Les Chroniques de Sire Jean Froissart/Livre I, Partie II/Chapitre CCCIV

Texte établi par J. A. C. Buchon (Ip. 606-607).

CHAPITRE CCCIV.


Comment le comte de Cantebruge et le comte de, Pennebroch mandèrent au duc de Bourbon qu’il leur voulsist livrer bataille, et quelle chose le dit duc répondit.


Quand le comte de Cantebruge et le comte de Pennebroch et les barons de Poitou et d’Aquitaine, qui là étoit moult étoffément, eurent été devant les François et aussi devant Belle-Perche le terme de quinze jours, ils virent que point n’issoient de leur bastide pour eux venir combattre, si eurent conseil et avis d’envoyer un héraut devers eux pour savoir quelle chose ils vouloient faire. Si en fut Chandos le héraut chargé, induit et informé quelle chose il leur diroit. Tant exploita le dessus dit, qu’il vint devers le duc de Bourbon, qui là étoit entre ses gens ; si vint et dit ainsi : « Monseigneur, mes maîtres et seigneurs m’envoient devers vous, et vous font à savoir par moi qu’ils sont trop émerveillés de ce que vous les avez sçus jà le terme de quinze jours devant vous, et si n’êtes point issus de votre fort pour eux combattre. Si vous mandent que, si vous voulez traire hors et venir devers eux, ils vous lairont prendre et aviser pièce de terre pour vous combattre à eux ; si en ait la victoire cil à qui Dieu l’ordonnera. »

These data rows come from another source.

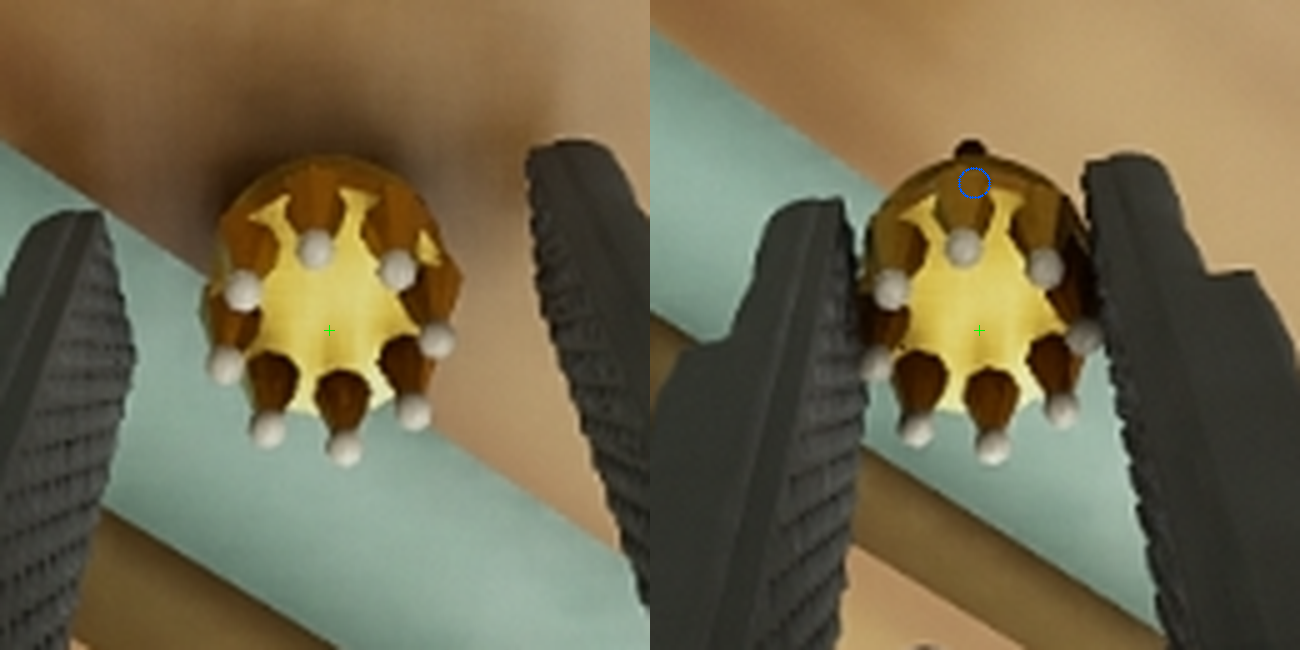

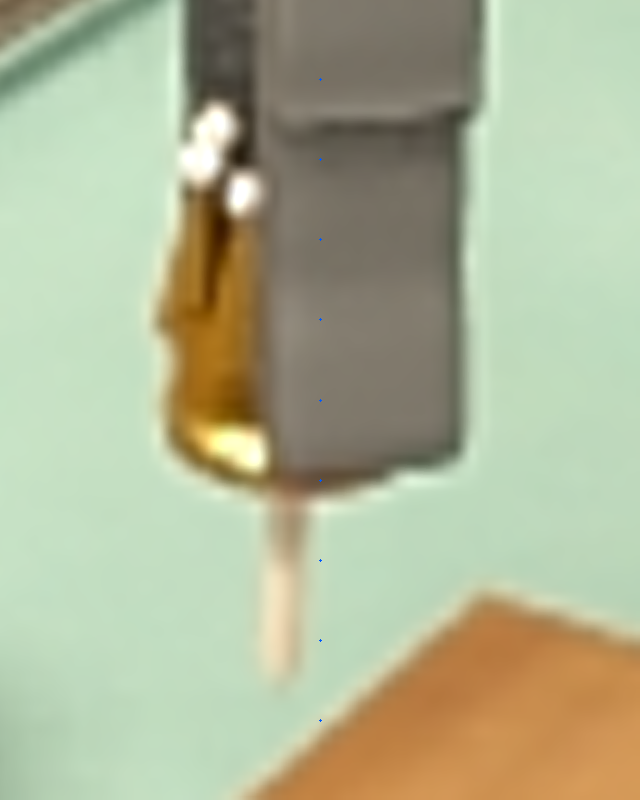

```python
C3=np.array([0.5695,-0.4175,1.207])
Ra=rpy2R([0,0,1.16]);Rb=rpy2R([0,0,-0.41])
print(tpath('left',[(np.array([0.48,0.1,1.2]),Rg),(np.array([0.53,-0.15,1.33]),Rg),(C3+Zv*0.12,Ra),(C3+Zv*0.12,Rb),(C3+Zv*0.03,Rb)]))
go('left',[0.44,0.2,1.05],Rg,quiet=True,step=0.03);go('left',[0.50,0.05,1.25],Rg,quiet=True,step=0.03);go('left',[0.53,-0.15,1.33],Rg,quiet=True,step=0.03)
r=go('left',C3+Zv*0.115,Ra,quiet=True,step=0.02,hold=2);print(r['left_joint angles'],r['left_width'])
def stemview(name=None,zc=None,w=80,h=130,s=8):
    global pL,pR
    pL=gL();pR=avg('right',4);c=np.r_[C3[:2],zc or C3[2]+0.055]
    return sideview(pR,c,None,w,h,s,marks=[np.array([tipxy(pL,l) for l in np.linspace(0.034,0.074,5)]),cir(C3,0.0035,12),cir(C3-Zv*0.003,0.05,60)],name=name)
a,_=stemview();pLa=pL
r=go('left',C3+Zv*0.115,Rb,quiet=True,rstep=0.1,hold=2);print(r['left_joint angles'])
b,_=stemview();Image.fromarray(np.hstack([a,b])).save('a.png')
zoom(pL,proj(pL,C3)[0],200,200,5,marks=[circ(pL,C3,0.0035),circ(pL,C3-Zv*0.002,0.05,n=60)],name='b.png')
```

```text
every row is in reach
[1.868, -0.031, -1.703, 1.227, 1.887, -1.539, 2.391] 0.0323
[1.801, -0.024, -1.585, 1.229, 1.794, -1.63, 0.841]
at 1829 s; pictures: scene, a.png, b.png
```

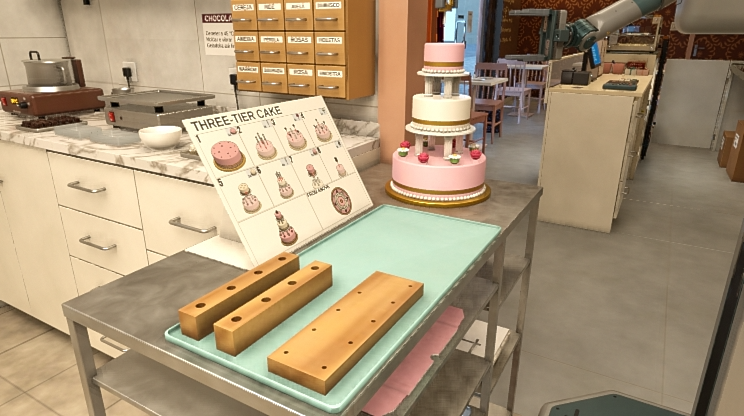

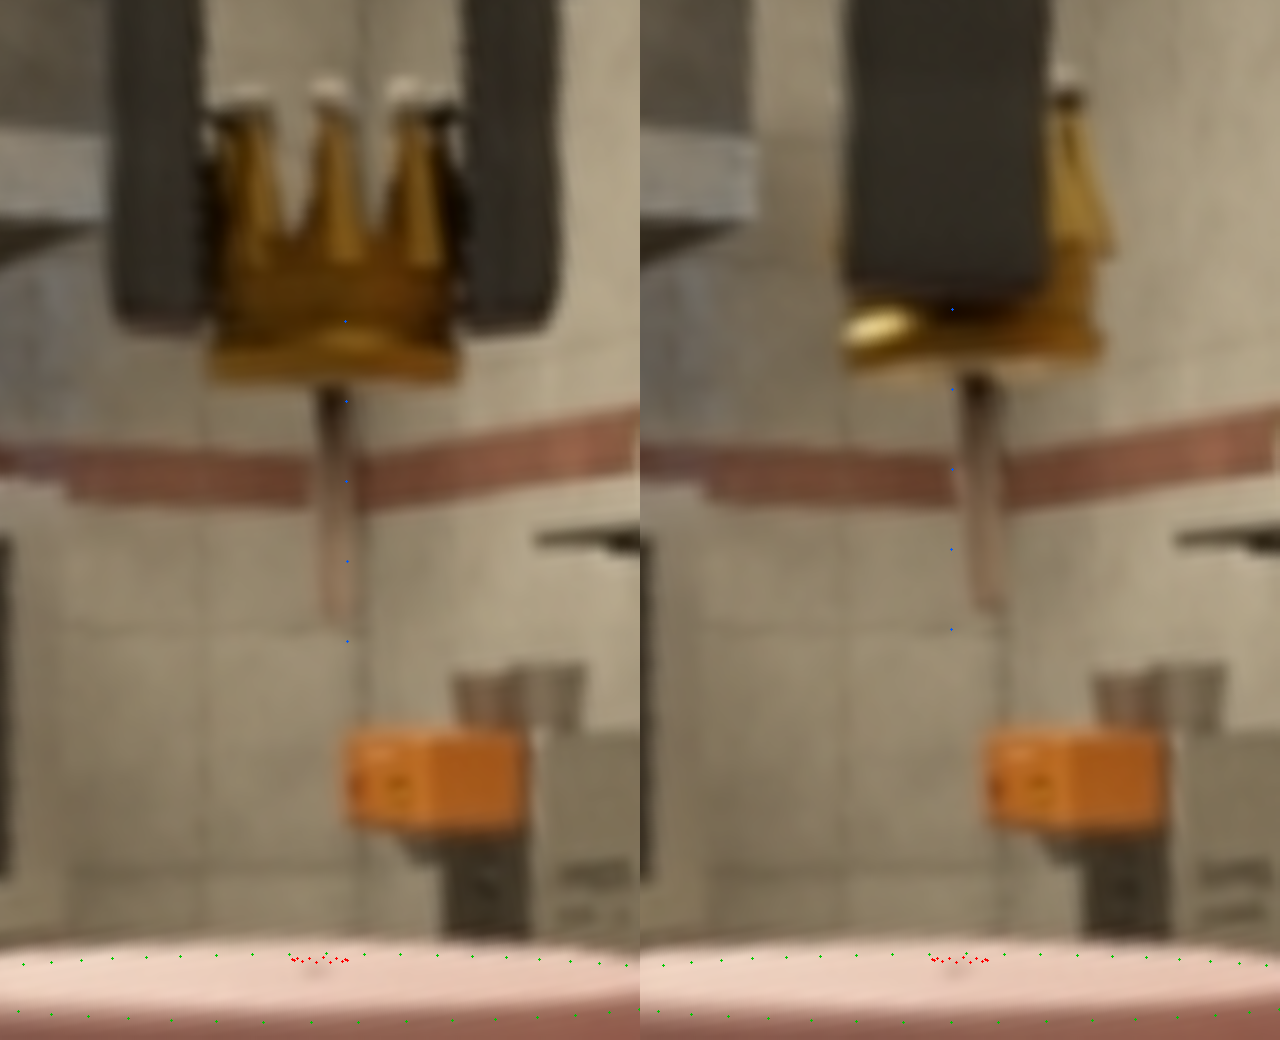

À cette parole répondit le duc de Bourbon, et dit : « Chandos, vous direz à vos maîtres que je ne combattrai point à leur volonté et ordonnance ; et bien sais voirement qu’ils sont là ; mais point ne partirai de ci ni n’en déferai mon siége, si aurai-je conquis le châtel de Belle-Perche. » — « Monseigneur, dit le héraut, je leur dirai bien ainsi. » Lors se départit sur ce point Chandos, et retourna devers ses maîtres, et leur dit cette réponse. Si ne leur fut mie bien plaisant, et se mirent au conseil ensemble. De ce conseil issirent, et dirent à Chandos autres paroles, lesquelles il vouloient qu’il rapportât aux François, si comme il fit ; et leur dit de rechef quand il fut revenu : « Seigneurs, mes maîtres et mes seigneurs vous mandent par moi, puis que combattre ni traire hors ne vous voulez, ni la parçon prendre qu’ils vous ont faite, que dedans trois jours, sire duc de Bourbon, à heure de tierce ou de midi, vous verrez votre dame de mère mettre à cheval et mener en voie : si avisez sur ce, et la rescouez si vous voulez ou pouvez. » Lors répondit le duc de Bourbon et dit : « Chandos, Chandos, dites à vos maîtres que ils guerroient mal honorablement, quand une ancienne femme seule entre ses gens ils ont prise, et la veulent mener et ravir comme prisonnière ; et point n’a-t-on vu en guerre des seigneurs du temps passé que les dames et damoiselles y fussent prisonnières ni ravies. De madame ma mère me déplaira, si je la vois emmener ; et la r’aurons quand nous pourrons : mais la forteresse ne mèneront-ils point, elle nous demeurera. Et pour ce que vous nous avez ci mis des parçons, vous direz encore à vos maîtres, que si ils se veulent mettre sur les champs jusques à cinquante, nous nous y mettrons aussi : si en ait qui en pourra avoir. » — « Monseigneur, dit le héraut, je leur dirai volontiers tout ainsi. » À ces mots partit Chandos d’eux, et prit congé et s’en vint arrière devers le comte de Cantebruge et le comte de Pennebroch et les autres à qui il fit sa relation. À la parçon que le duc de Bourbon leur envoya n’eurent-ils point conseil d’entendre ; si s’ordonnèrent comme pour eux partir de là, et emmener la dame et ceux du fort, qui étoient grandement courroucés et travaillés des engins de l’ost.